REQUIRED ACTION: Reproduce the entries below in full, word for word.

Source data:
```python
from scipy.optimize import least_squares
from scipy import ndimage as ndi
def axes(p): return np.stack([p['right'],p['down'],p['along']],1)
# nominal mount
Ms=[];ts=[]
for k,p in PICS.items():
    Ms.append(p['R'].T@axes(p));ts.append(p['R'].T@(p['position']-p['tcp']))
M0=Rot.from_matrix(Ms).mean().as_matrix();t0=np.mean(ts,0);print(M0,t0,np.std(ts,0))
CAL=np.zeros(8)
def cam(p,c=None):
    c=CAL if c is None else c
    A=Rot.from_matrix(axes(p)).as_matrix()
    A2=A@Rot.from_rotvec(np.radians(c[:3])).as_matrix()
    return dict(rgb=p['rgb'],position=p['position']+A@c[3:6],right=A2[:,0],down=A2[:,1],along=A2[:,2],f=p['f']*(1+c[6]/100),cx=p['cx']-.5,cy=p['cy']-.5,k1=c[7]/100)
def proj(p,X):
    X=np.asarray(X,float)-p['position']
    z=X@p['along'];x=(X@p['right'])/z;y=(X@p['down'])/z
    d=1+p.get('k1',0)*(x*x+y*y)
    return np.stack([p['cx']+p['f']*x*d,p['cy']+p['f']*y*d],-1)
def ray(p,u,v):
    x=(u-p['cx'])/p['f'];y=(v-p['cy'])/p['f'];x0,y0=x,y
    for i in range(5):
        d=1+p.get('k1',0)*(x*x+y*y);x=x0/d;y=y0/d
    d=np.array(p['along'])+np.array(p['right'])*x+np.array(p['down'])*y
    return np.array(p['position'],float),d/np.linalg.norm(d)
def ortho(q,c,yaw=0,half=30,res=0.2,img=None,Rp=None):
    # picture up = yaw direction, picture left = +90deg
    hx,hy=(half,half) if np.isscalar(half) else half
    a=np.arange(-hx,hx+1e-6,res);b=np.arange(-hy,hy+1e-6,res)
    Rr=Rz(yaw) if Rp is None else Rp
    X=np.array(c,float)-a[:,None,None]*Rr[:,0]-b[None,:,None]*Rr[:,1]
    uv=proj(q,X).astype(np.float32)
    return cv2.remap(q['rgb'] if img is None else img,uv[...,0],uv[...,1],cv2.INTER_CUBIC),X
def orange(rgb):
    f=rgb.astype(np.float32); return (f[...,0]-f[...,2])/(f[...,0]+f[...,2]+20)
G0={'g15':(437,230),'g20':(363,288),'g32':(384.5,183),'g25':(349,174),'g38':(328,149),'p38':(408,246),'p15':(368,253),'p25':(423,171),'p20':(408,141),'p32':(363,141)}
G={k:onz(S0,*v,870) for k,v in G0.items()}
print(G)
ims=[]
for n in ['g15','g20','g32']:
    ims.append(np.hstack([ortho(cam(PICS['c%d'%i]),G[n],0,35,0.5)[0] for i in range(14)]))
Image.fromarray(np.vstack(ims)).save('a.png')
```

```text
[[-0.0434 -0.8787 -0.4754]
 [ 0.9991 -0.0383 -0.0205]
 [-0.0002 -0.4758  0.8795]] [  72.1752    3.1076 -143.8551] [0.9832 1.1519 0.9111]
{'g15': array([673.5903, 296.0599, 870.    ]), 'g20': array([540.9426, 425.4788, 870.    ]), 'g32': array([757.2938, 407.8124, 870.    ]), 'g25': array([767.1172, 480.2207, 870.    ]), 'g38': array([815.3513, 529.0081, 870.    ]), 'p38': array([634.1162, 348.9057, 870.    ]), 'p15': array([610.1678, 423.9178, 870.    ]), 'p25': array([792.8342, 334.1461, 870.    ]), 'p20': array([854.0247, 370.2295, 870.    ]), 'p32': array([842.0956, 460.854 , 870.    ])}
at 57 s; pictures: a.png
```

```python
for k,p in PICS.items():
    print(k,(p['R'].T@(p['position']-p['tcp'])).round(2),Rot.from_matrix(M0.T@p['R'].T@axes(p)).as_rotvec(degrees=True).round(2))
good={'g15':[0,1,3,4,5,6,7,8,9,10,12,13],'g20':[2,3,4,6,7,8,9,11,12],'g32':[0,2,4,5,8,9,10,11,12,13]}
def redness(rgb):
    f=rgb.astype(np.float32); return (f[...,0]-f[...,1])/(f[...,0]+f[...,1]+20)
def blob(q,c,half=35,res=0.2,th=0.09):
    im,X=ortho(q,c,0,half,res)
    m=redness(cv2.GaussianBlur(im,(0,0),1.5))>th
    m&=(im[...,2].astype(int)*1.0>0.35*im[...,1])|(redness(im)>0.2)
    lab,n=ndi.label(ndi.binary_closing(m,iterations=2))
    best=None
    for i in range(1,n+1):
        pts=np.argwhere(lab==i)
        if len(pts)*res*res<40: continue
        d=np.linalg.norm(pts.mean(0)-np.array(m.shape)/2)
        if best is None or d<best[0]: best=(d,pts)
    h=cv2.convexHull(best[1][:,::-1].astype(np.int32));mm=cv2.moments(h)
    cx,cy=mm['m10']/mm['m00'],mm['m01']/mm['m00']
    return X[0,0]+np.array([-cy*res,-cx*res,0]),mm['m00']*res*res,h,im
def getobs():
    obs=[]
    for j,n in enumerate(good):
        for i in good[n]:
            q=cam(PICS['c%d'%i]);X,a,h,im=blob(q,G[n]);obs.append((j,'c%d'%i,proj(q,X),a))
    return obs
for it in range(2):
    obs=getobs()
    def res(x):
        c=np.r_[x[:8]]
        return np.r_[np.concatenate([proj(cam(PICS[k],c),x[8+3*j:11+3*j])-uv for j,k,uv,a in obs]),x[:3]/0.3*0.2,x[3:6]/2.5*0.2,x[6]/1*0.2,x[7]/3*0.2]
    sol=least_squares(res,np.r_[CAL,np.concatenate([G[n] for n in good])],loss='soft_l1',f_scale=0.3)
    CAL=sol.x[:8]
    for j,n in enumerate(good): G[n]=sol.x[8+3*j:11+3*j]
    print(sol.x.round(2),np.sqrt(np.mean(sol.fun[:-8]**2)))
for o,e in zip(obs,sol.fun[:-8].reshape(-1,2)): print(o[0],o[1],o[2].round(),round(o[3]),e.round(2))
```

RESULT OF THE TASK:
```python
from scipy.optimize import least_squares
from scipy import ndimage as ndi
def axes(p): return np.stack([p['right'],p['down'],p['along']],1)
# nominal mount
Ms=[];ts=[]
for k,p in PICS.items():
    Ms.append(p['R'].T@axes(p));ts.append(p['R'].T@(p['position']-p['tcp']))
M0=Rot.from_matrix(Ms).mean().as_matrix();t0=np.mean(ts,0);print(M0,t0,np.std(ts,0))
CAL=np.zeros(8)
def cam(p,c=None):
    c=CAL if c is None else c
    A=Rot.from_matrix(axes(p)).as_matrix()
    A2=A@Rot.from_rotvec(np.radians(c[:3])).as_matrix()
    return dict(rgb=p['rgb'],position=p['position']+A@c[3:6],right=A2[:,0],down=A2[:,1],along=A2[:,2],f=p['f']*(1+c[6]/100),cx=p['cx']-.5,cy=p['cy']-.5,k1=c[7]/100)
def proj(p,X):
    X=np.asarray(X,float)-p['position']
    z=X@p['along'];x=(X@p['right'])/z;y=(X@p['down'])/z
    d=1+p.get('k1',0)*(x*x+y*y)
    return np.stack([p['cx']+p['f']*x*d,p['cy']+p['f']*y*d],-1)
def ray(p,u,v):
    x=(u-p['cx'])/p['f'];y=(v-p['cy'])/p['f'];x0,y0=x,y
    for i in range(5):
        d=1+p.get('k1',0)*(x*x+y*y);x=x0/d;y=y0/d
    d=np.array(p['along'])+np.array(p['right'])*x+np.array(p['down'])*y
    return np.array(p['position'],float),d/np.linalg.norm(d)
def ortho(q,c,yaw=0,half=30,res=0.2,img=None,Rp=None):
    # picture up = yaw direction, picture left = +90deg
    hx,hy=(half,half) if np.isscalar(half) else half
    a=np.arange(-hx,hx+1e-6,res);b=np.arange(-hy,hy+1e-6,res)
    Rr=Rz(yaw) if Rp is None else Rp
    X=np.array(c,float)-a[:,None,None]*Rr[:,0]-b[None,:,None]*Rr[:,1]
    uv=proj(q,X).astype(np.float32)
    return cv2.remap(q['rgb'] if img is None else img,uv[...,0],uv[...,1],cv2.INTER_CUBIC),X
def orange(rgb):
    f=rgb.astype(np.float32); return (f[...,0]-f[...,2])/(f[...,0]+f[...,2]+20)
G0={'g15':(437,230),'g20':(363,288),'g32':(384.5,183),'g25':(349,174),'g38':(328,149),'p38':(408,246),'p15':(368,253),'p25':(423,171),'p20':(408,141),'p32':(363,141)}
G={k:onz(S0,*v,870) for k,v in G0.items()}
print(G)
ims=[]
for n in ['g15','g20','g32']:
    ims.append(np.hstack([ortho(cam(PICS['c%d'%i]),G[n],0,35,0.5)[0] for i in range(14)]))
Image.fromarray(np.vstack(ims)).save('a.png')
```

```text
[[-0.0434 -0.8787 -0.4754]
 [ 0.9991 -0.0383 -0.0205]
 [-0.0002 -0.4758  0.8795]] [  72.1752    3.1076 -143.8551] [0.9832 1.1519 0.9111]
{'g15': array([673.5903, 296.0599, 870.    ]), 'g20': array([540.9426, 425.4788, 870.    ]), 'g32': array([757.2938, 407.8124, 870.    ]), 'g25': array([767.1172, 480.2207, 870.    ]), 'g38': array([815.3513, 529.0081, 870.    ]), 'p38': array([634.1162, 348.9057, 870.    ]), 'p15': array([610.1678, 423.9178, 870.    ]), 'p25': array([792.8342, 334.1461, 870.    ]), 'p20': array([854.0247, 370.2295, 870.    ]), 'p32': array([842.0956, 460.854 , 870.    ])}
at 57 s; pictures: a.png
```

```python
for k,p in PICS.items():
    print(k,(p['R'].T@(p['position']-p['tcp'])).round(2),Rot.from_matrix(M0.T@p['R'].T@axes(p)).as_rotvec(degrees=True).round(2))
good={'g15':[0,1,3,4,5,6,7,8,9,10,12,13],'g20':[2,3,4,6,7,8,9,11,12],'g32':[0,2,4,5,8,9,10,11,12,13]}
def redness(rgb):
    f=rgb.astype(np.float32); return (f[...,0]-f[...,1])/(f[...,0]+f[...,1]+20)
def blob(q,c,half=35,res=0.2,th=0.09):
    im,X=ortho(q,c,0,half,res)
    m=redness(cv2.GaussianBlur(im,(0,0),1.5))>th
    m&=(im[...,2].astype(int)*1.0>0.35*im[...,1])|(redness(im)>0.2)
    lab,n=ndi.label(ndi.binary_closing(m,iterations=2))
    best=None
    for i in range(1,n+1):
        pts=np.argwhere(lab==i)
        if len(pts)*res*res<40: continue
        d=np.linalg.norm(pts.mean(0)-np.array(m.shape)/2)
        if best is None or d<best[0]: best=(d,pts)
    h=cv2.convexHull(best[1][:,::-1].astype(np.int32));mm=cv2.moments(h)
    cx,cy=mm['m10']/mm['m00'],mm['m01']/mm['m00']
    return X[0,0]+np.array([-cy*res,-cx*res,0]),mm['m00']*res*res,h,im
def getobs():
    obs=[]
    for j,n in enumerate(good):
        for i in good[n]:
            q=cam(PICS['c%d'%i]);X,a,h,im=blob(q,G[n]);obs.append((j,'c%d'%i,proj(q,X),a))
    return obs
for it in range(2):
    obs=getobs()
    def res(x):
        c=np.r_[x[:8]]
        return np.r_[np.concatenate([proj(cam(PICS[k],c),x[8+3*j:11+3*j])-uv for j,k,uv,a in obs]),x[:3]/0.3*0.2,x[3:6]/2.5*0.2,x[6]/1*0.2,x[7]/3*0.2]
    sol=least_squares(res,np.r_[CAL,np.concatenate([G[n] for n in good])],loss='soft_l1',f_scale=0.3)
    CAL=sol.x[:8]
    for j,n in enumerate(good): G[n]=sol.x[8+3*j:11+3*j]
    print(sol.x.round(2),np.sqrt(np.mean(sol.fun[:-8]**2)))
for o,e in zip(obs,sol.fun[:-8].reshape(-1,2)): print(o[0],o[1],o[2].round(),round(o[3]),e.round(2))
```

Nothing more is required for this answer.